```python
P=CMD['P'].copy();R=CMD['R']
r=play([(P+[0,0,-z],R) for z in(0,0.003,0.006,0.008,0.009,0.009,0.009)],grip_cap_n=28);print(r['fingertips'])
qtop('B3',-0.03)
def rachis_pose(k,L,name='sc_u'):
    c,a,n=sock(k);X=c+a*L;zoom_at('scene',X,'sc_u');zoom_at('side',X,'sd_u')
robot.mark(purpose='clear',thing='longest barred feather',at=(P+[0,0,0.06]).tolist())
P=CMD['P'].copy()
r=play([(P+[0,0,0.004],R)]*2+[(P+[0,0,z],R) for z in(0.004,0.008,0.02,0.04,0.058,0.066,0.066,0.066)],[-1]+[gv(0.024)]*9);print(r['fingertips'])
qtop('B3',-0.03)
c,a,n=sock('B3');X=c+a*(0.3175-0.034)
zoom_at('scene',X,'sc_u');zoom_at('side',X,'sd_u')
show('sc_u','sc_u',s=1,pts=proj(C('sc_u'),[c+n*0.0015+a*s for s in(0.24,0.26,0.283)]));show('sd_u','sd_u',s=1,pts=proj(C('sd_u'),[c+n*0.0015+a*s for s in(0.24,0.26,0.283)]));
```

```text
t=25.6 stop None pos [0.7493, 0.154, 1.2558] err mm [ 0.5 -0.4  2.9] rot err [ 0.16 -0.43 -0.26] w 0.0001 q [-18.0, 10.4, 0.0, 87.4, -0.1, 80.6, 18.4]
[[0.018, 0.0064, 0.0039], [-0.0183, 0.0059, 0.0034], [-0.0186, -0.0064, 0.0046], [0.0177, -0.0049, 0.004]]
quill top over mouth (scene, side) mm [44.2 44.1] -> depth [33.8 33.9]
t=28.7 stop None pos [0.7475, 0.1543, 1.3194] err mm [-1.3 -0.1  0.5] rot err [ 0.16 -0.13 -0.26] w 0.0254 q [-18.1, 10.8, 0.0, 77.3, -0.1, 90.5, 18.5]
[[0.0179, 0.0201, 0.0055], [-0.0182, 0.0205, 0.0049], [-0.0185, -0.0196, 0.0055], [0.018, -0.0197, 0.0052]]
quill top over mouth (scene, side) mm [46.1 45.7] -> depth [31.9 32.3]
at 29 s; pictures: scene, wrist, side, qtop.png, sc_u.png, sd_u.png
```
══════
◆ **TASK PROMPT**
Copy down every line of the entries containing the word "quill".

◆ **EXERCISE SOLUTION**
quill top over mouth (scene, side) mm [44.2 44.1] -> depth [33.8 33.9]
quill top over mouth (scene, side) mm [46.1 45.7] -> depth [31.9 32.3]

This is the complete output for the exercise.